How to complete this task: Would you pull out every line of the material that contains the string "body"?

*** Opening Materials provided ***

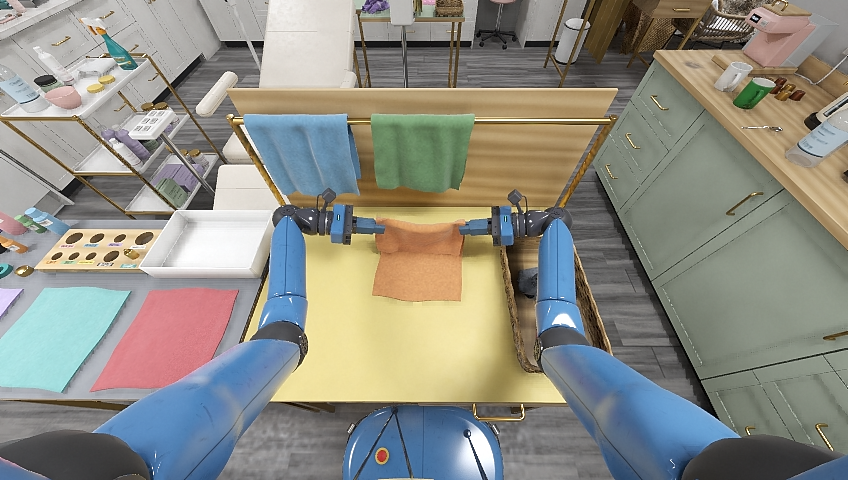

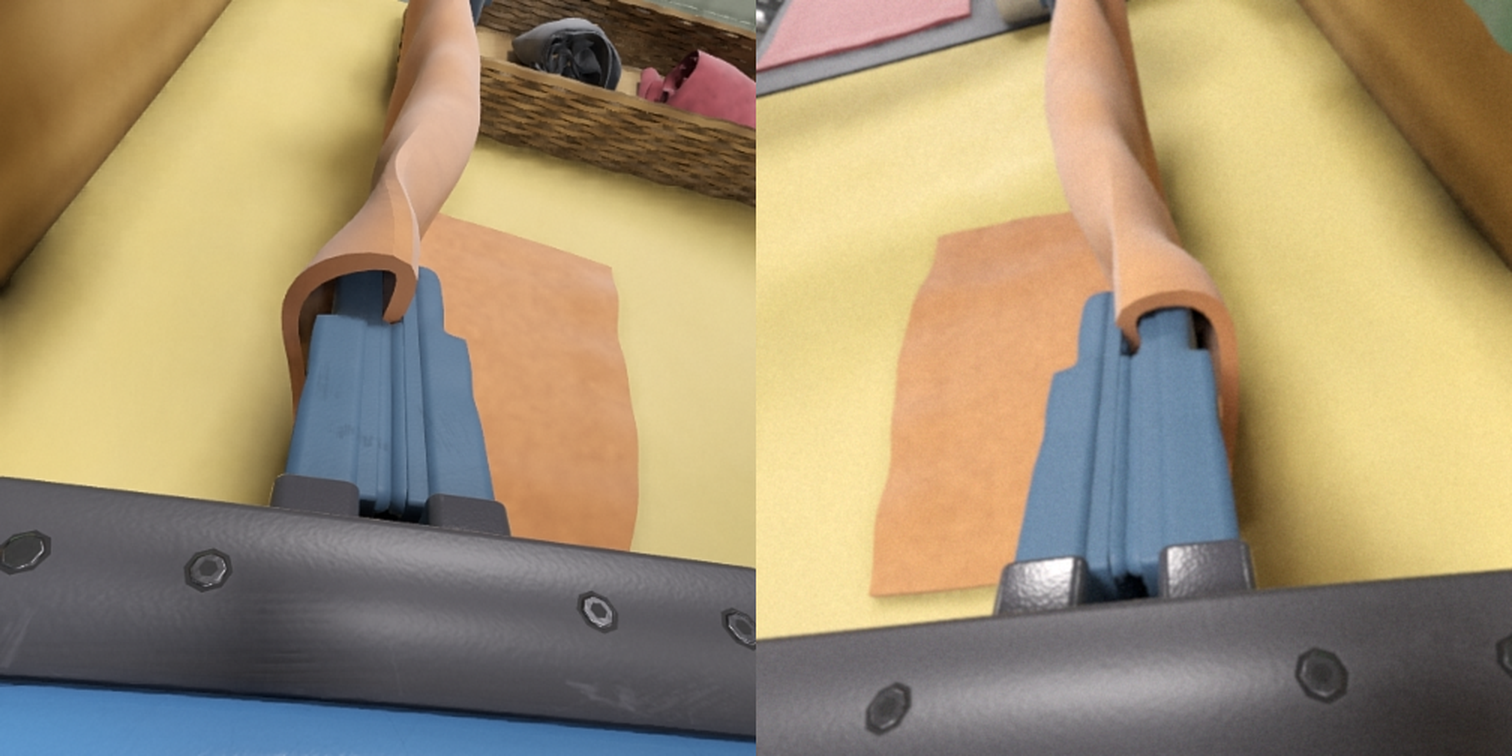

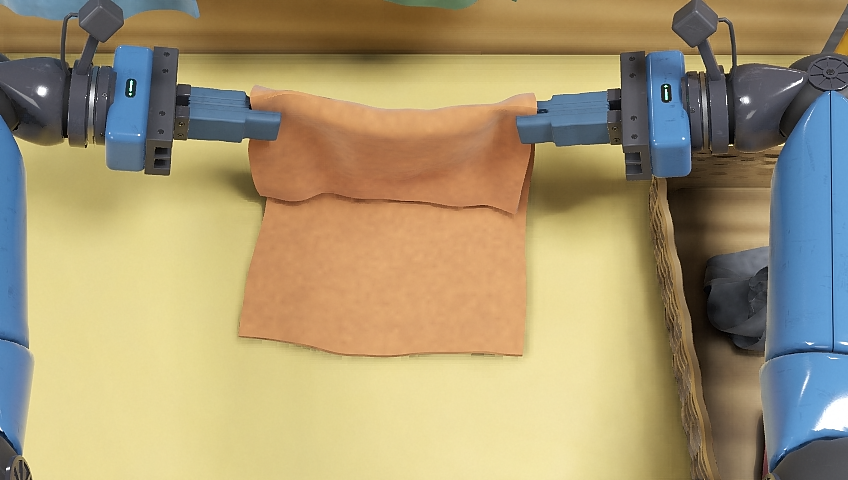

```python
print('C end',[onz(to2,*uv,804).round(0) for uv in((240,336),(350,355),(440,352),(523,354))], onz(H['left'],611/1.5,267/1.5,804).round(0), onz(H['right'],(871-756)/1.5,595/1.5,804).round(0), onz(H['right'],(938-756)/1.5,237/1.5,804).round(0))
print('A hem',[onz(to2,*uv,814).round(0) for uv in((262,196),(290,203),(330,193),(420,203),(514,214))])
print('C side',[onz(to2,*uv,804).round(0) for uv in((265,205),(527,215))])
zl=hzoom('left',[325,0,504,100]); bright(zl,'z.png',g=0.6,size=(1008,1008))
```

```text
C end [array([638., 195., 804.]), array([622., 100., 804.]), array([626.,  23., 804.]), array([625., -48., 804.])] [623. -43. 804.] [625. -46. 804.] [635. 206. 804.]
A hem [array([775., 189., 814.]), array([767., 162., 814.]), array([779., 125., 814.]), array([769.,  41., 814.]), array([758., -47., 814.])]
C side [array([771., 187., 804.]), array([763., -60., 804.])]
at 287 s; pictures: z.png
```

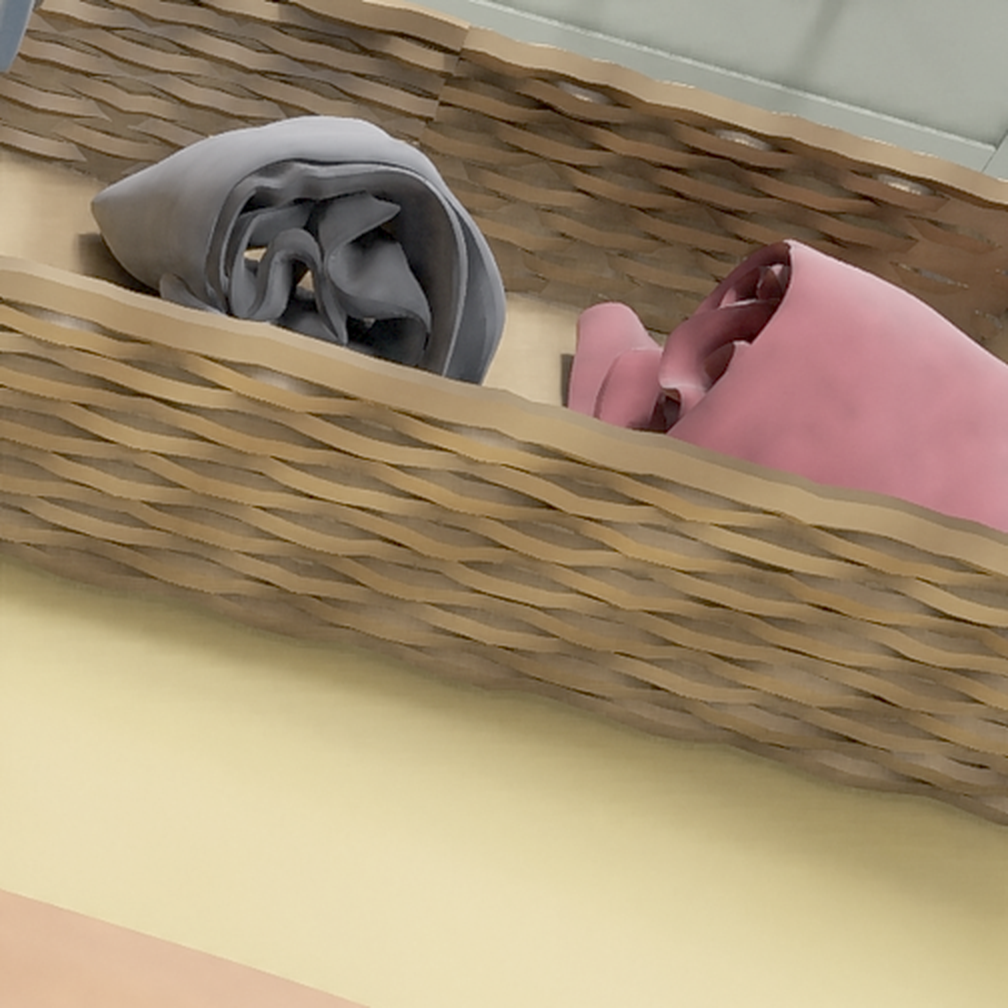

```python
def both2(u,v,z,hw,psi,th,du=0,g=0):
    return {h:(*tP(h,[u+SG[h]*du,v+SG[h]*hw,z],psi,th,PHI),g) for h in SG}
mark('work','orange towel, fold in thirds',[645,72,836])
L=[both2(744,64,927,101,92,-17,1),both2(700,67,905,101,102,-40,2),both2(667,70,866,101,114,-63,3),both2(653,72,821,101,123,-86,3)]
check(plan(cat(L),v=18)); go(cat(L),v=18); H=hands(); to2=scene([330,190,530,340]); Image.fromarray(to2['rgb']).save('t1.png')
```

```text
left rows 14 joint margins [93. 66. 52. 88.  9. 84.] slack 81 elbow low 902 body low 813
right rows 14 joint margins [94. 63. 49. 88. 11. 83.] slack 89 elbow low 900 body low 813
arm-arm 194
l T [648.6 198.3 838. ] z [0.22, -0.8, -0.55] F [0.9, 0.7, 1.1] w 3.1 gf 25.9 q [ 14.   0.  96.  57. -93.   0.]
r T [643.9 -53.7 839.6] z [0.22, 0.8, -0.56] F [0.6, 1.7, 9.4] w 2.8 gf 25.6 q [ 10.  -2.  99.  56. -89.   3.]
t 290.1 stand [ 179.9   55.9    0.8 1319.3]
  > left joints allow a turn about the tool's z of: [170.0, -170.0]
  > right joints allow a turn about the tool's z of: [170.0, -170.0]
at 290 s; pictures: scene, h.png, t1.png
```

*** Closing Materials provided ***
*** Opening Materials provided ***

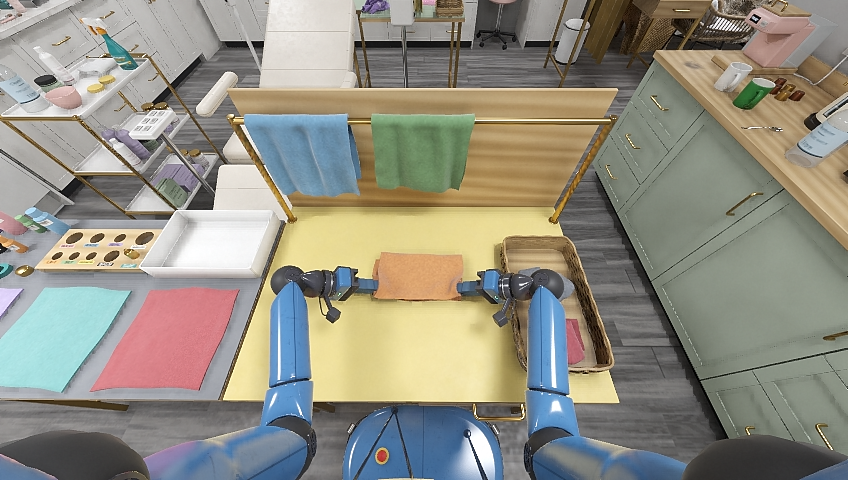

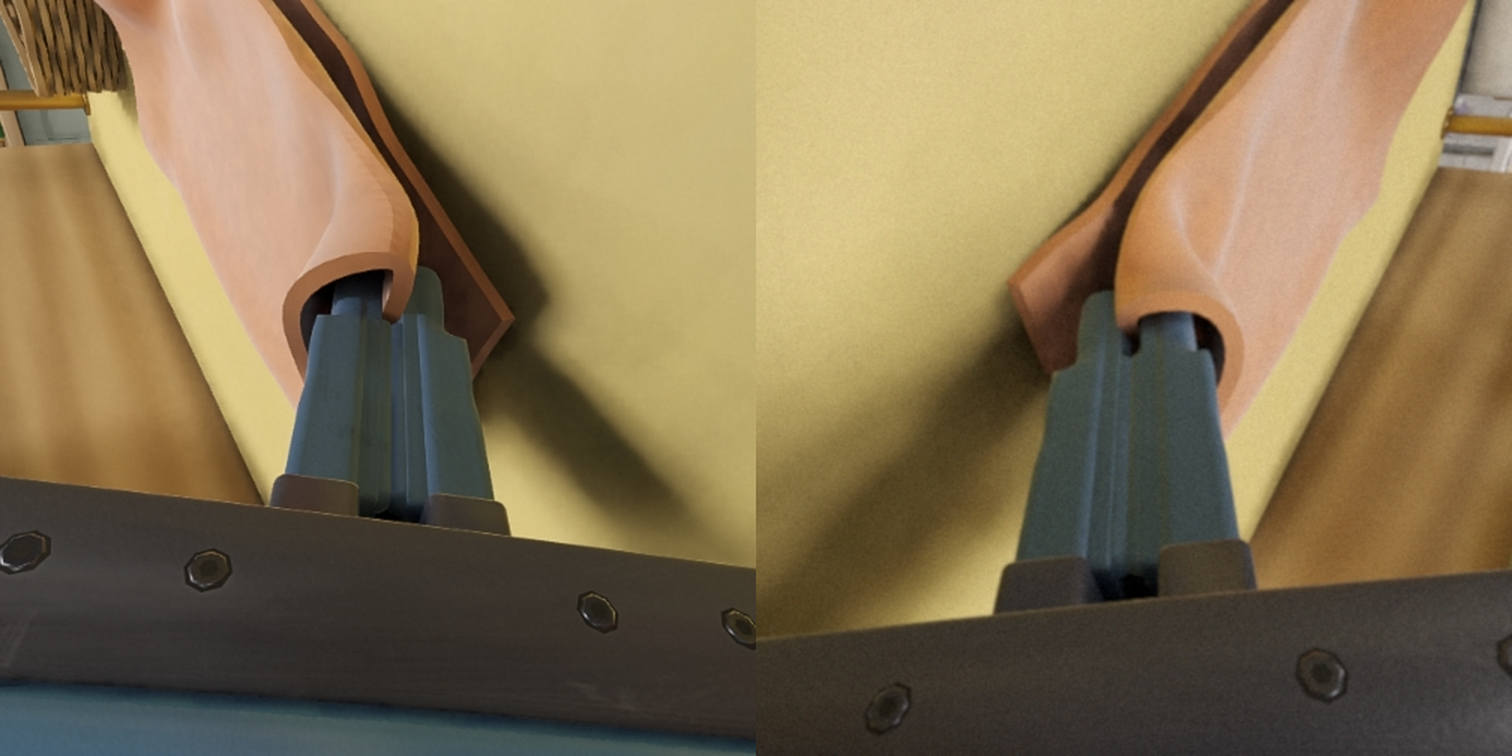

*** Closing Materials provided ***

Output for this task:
left rows 14 joint margins [93. 66. 52. 88.  9. 84.] slack 81 elbow low 902 body low 813
right rows 14 joint margins [94. 63. 49. 88. 11. 83.] slack 89 elbow low 900 body low 813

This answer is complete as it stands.